I almost think I imagined it. That my brain, desperate to be loved, made something up, so completely unreasonable, to keep itself together. But Lily meets my eyes again, and it’s there.

Fire.

The world tilts around me.

I didn’t realize how bad I needed to hear that. For her to want me here, even in a small way. Even with miles of broken history sitting between us.

“Oh,” I breathe out, because I can’t think of anything else to say.

That might have been the wrong thing.

She looks irritated at herself, like caring at all is wrong. She jerks her gaze back to the flowerbed and digs a hole, stabbing at the soil.

“Don’t make it something it’s not. You’re annoying, don’t get me wrong. But if you were bothering me too much, I’d have kicked you out by now.”

My heart picks up, and it takes everything in me not to smile. Not to scare this moment away. “Right. Of course. I will endeavor not to be annoying.”

She snorts. “I’ll believe it when I see it.”

Silence settles around us again, but this time, it’s warmer. Comforting, in the way being around Lily is. So, the words spill out of me.

“It was Emma, my daughter.”

Lily stops what she’s doing, giving me her full attention.

“I told you, we always talk on Fridays,” I continue. “It’s our thing. Or… it was.” I frown, staring down at my dirt-covered hands. “I stayed up late, and I called, but when she answered—” My voice cracks. “She forgot. She was at some sort of party. Said she couldn’t talk.”

“It’s stupid,” I rush to add, because I know I should be happy that she’s happy. “She’s young. She should be living her life.” I pause, looking up to meet her eyes.

“But I guess it reminded me that most of my kids barely talk to me unless it’s a holiday or someone died and…” My throat tightens again, but I push through it. It’s suddenly so important that I tell someone how I feel.

“I’m not sure they want to be around me anymore. I can’t help but wonder if I was a bad mom.” At that, Lily huffs in what sounds like offense.

“That’s bull,” she snaps.

I blink, startled by her sudden outrage. “What?”

She yanks her gloves off and turns toward me fully, eyes blazing in that way you can’t help but be intimidated by. That I used to secretly love.

“Do you hear yourself?” she demands, standing up to get her point across. “You think your kid forgetting to call makes you a bad mom?”

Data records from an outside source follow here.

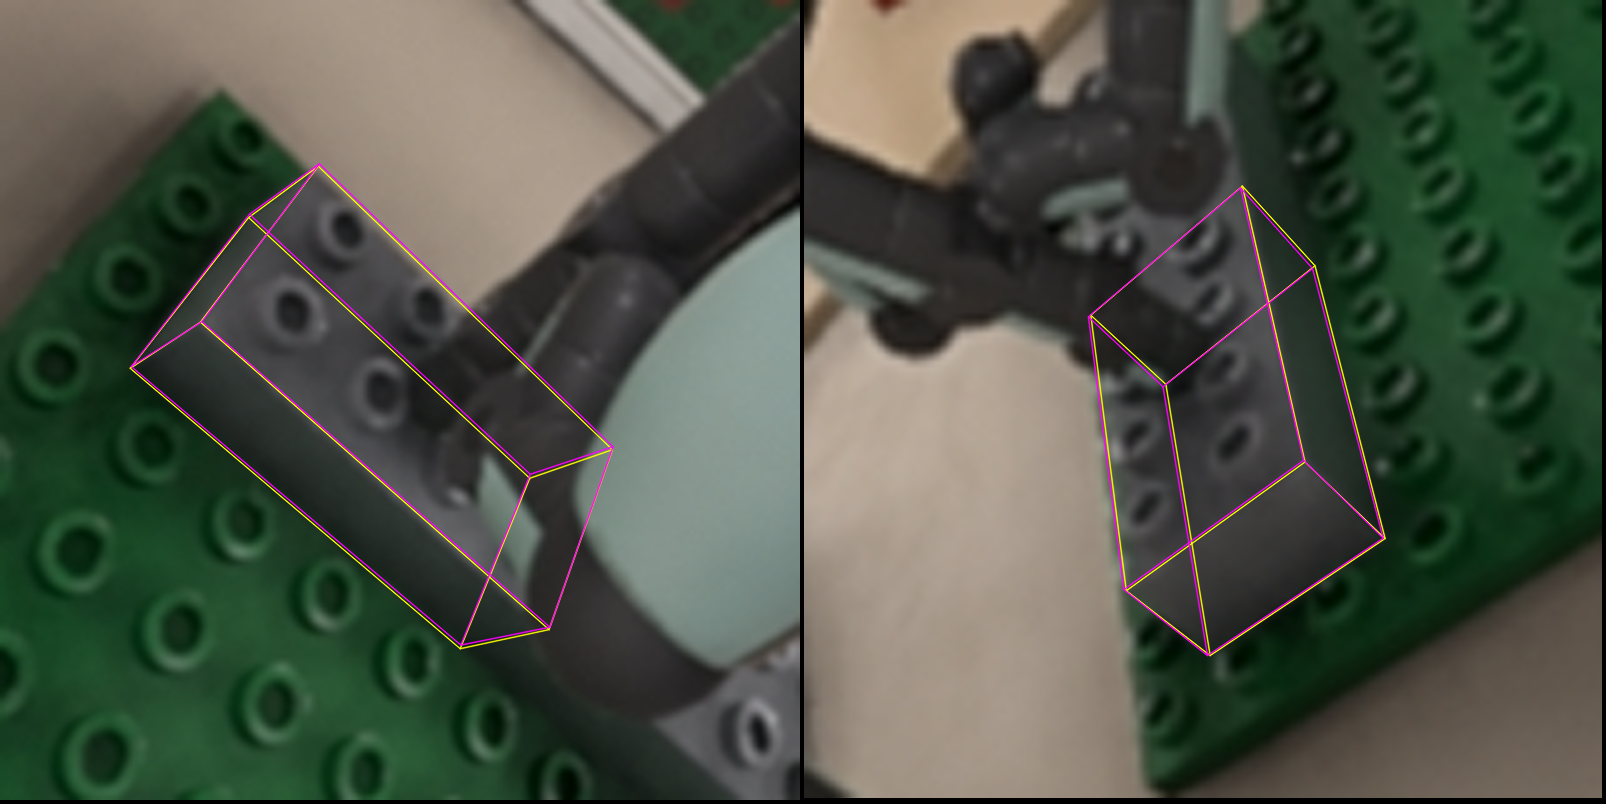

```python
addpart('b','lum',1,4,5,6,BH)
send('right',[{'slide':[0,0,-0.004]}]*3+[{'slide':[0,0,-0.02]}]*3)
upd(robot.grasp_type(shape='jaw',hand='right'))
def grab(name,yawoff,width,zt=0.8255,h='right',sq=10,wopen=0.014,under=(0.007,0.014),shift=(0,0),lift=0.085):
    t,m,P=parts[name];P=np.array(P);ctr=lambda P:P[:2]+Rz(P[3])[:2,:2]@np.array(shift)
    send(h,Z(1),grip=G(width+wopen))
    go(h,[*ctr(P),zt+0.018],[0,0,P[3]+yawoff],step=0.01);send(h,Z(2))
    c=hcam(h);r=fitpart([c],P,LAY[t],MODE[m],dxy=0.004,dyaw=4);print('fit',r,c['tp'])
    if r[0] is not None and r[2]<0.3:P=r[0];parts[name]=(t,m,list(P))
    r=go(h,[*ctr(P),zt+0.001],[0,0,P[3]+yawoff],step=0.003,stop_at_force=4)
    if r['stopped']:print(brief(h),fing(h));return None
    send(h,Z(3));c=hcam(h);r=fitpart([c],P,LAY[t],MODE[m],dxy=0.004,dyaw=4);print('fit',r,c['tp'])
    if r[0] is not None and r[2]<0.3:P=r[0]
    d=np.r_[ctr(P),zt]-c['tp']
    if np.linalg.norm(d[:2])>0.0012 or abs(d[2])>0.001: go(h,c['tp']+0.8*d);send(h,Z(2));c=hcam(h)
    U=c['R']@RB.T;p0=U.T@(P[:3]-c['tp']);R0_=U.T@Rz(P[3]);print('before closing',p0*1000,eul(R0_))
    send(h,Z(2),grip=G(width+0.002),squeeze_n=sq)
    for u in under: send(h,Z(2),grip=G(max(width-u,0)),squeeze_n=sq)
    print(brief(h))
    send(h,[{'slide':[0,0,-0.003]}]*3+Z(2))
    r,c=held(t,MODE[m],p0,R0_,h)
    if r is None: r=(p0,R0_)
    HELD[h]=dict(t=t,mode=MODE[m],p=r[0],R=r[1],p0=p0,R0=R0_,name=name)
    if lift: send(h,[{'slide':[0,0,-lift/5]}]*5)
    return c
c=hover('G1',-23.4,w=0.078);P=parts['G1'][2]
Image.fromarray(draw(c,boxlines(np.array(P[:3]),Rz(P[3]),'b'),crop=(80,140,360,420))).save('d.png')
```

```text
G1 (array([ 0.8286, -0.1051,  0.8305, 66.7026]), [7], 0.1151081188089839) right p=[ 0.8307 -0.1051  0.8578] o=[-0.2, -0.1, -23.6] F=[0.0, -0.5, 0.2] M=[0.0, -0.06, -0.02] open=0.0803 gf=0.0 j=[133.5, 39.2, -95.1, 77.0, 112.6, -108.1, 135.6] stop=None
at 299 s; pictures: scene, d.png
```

I open my mouth, but nothing makes it out when Lily jabs a finger at me. “We both had that. Real, actual shitty moms. Neglectful, mean, selfish, take your pick. Do you think either of those women ever sat around sad because we forgot to call?”

That surprises a laugh out of me because… no. Absolutely not. If anything, my mother was happy when she didn’t have to deal with me.

“Exactly,” Lily says, softer now. “They didn’t care enough to be hurt. To miss us. You do, and that’s the difference. Your kids aren’t avoiding you, they’re living. I’m sure missing them sucks, but at least she was honest. Would you have been?”

A breath shudders out of me. “No. I can see my mother’s face now.”

“You’re a good mom, Di. Hell, even I can tell that, and I don’t like you.”

“I just…” My voice trembles. “I don’t know where I fit anymore.”

Lily frowns, jaw tight, but I can see hurt in her own eyes, looking back at me. “Yeah,” she says quietly. “I know the feeling.”

At that, neither of us says anything. Maybe there is too much to say.

She clears her throat and bends down to grab her gloves again, tugging them on. “Now stop being pathetic,” she grumbles. “And help me plant these stupid flowers you wanted.”